Stockholm is looking for money for combat supplies it sent to Ukraine, according to local media
Sweden is seeking compensation from the European Union for military equipment it sent to Ukraine in its ongoing conflict with Russia, Swedish Radio reported on Wednesday.
Stockholm has approved the shipment of military supplies to Ukraine over the past two months. At the end of February, he gave the go-ahead for the delivery of some 135,000 field rations, 5,000 helmets and 5,000 pieces of body armor, as well as some 5,000 shoulder-mounted Pansarskott 86 anti-tank grenade launchers.
At the end of March, the country approved the delivery of 5,000 additional anti-tank weapons, as well as demining kits. The two lots had an estimated cost of 413 million crowns ($43.5 million) and 205 million crowns ($21.7 million), respectively.
The country is now seeking compensation from the European Union for its deliveries, asking for 95 million crowns ($10 million) for the 5,000 helmet batch alone, the outlet reported, noting that the sum is significantly higher than the actual cost of “old” equipment. Still, Stockholm is unlikely to benefit from Ukraine’s deliveries if it does manage to receive compensation from the EU. Instead, supporting Kyiv will likely entail costs, the radio station suggested.

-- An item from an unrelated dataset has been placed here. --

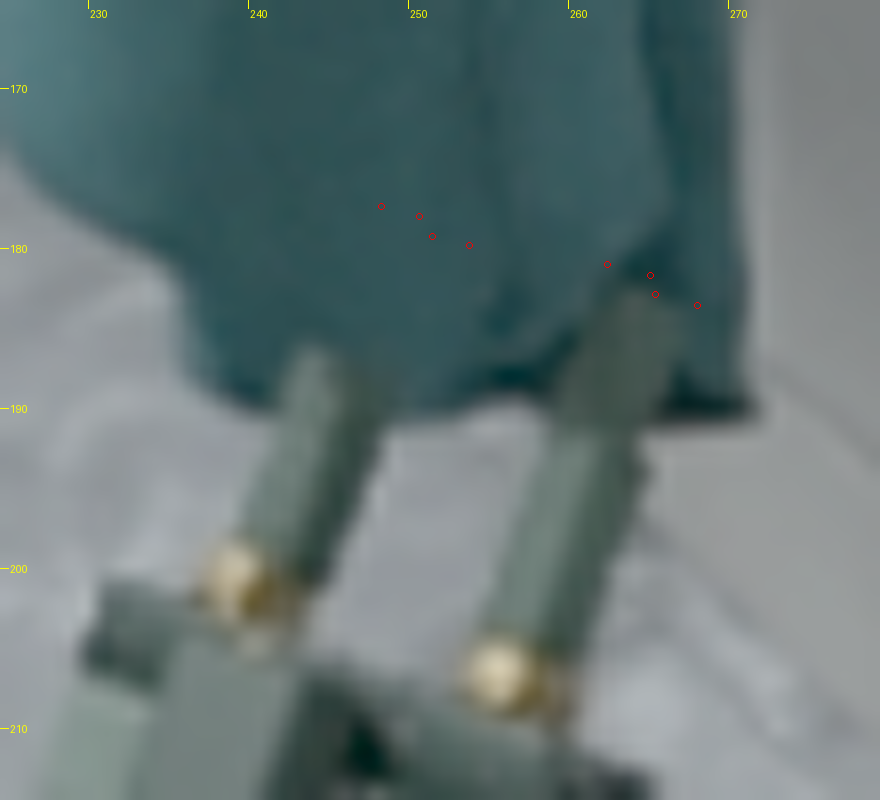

Several European countries – as well as the United States – have pledged their support for kyiv amid its clash with Moscow, sending weapons and various equipment to support Ukrainian forces. Some Western leaders – such as British Prime Minister Boris Johnson and EU foreign policy chief Josep Borrell – have openly said they want Russia “to be defeated” by Ukraine on the battlefield.
Moscow urged Western nations against “pumping” Ukraine with weapons, warning that this would only prolong the conflict and inflict further damage on Ukraine and its people.
Russia attacked the neighboring state in late February, following Ukraine’s failure to implement the terms of the Minsk agreements, first signed in 2014, and Moscow’s eventual recognition of the republics from the Donbass of Donetsk and Lugansk. The Minsk Protocol negotiated by Germany and France was designed to give breakaway regions a special status within the Ukrainian state.
The Kremlin has since demanded that Ukraine officially declare itself a neutral country that will never join the US-led NATO military bloc. kyiv insists the Russian offensive was unprovoked and has denied claims it planned to retake the two republics by force.